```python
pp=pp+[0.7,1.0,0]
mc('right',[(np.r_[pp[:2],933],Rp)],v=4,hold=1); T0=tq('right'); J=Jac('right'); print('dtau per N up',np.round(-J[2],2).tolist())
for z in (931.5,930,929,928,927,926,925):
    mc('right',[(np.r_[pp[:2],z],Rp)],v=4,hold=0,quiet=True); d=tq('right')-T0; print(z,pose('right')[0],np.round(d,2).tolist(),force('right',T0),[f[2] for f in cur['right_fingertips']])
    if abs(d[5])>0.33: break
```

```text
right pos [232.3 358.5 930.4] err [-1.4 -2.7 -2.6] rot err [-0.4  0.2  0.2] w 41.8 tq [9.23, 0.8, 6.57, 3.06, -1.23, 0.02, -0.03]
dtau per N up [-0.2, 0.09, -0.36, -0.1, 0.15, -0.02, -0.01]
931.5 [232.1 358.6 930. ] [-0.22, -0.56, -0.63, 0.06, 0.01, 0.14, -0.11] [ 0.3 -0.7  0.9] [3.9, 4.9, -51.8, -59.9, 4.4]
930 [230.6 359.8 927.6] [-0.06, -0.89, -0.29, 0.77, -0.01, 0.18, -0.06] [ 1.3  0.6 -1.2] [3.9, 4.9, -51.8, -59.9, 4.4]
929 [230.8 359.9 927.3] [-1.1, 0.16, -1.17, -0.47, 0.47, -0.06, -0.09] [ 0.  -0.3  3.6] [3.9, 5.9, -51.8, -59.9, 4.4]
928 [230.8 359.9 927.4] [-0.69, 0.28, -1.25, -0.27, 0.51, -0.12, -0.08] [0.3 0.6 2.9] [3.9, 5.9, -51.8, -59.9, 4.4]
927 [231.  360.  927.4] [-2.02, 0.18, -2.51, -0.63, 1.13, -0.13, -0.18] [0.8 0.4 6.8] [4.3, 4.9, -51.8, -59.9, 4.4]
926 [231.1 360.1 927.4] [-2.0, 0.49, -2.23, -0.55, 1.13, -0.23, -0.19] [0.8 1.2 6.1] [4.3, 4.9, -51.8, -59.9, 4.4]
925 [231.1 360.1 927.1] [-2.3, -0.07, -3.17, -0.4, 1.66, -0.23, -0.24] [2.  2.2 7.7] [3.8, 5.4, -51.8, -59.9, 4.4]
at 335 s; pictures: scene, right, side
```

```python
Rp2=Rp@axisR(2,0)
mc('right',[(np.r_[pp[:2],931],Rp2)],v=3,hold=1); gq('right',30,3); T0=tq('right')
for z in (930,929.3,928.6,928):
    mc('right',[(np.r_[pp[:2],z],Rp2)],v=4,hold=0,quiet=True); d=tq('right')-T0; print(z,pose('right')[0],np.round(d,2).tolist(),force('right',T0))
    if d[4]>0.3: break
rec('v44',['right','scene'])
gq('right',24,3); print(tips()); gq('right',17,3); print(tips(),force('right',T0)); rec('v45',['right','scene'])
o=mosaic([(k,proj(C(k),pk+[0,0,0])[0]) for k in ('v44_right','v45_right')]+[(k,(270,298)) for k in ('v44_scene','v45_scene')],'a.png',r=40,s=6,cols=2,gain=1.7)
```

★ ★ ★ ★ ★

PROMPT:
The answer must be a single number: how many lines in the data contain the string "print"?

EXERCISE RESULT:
4